Lulz, I remember this awful save the environment books I read recently. At the time I thought it was the greatest thing since unsliced bread, but in retrospect it was awful. The Caretaker Trilogy, I think.

Anyone read it?
"the Dark Army" ahahahah
It wasn't actually poorly written, just riddled with fanservice and jailbait, full of stupid aesops, and full of lameness.

Seriously...someone needs to read the evil overlord list, methinks. It should have been called the fashionably clad army.
"the army in stylish Hugo Boss uniforms".

The more bad fic and bad writing I read, the more determined I become to make my writing suck as little as possible. no fucking Sues, ever ever ever
I suppose.

*judgement of books is awful*

I kinda want to write a book with a Sue protagonist perfect at everything.

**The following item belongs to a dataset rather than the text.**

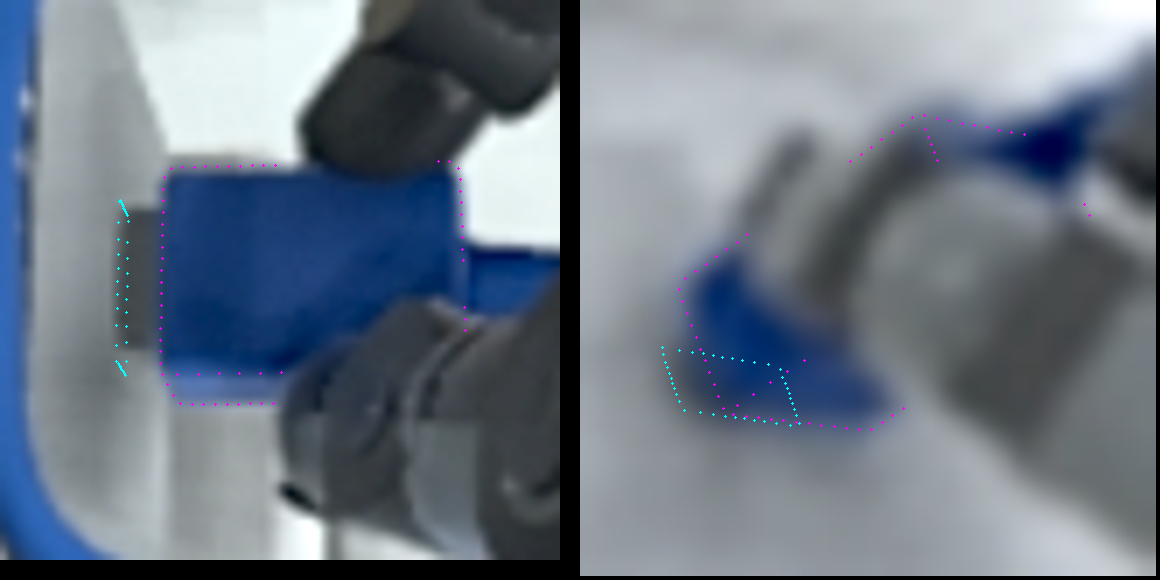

Then it turns out that it was because he was genetically and mentally prepared that way by the villain, and the villain has brainwashed him like in Bioshock (Lulspoiler) and makes him kill all his friends with his uber sue powers.

:D
That would be great :D (And the only thing he can't do is kill the villain. So he goes home and works at a gas station...)

._. I have a cast of mostly normal, boring, academic people in their thirties to late forties, plus one wacko and a little girl. And some dogs. And everyone is very straitlaced by modern standards.

Also, I already hate my main character, and the only one I love dies halfway through.

I kind of wrote no-Sues-ever into the plot.
Oh, no.

He's going to be the villain's slave, and destroy everyone and everything he cares about.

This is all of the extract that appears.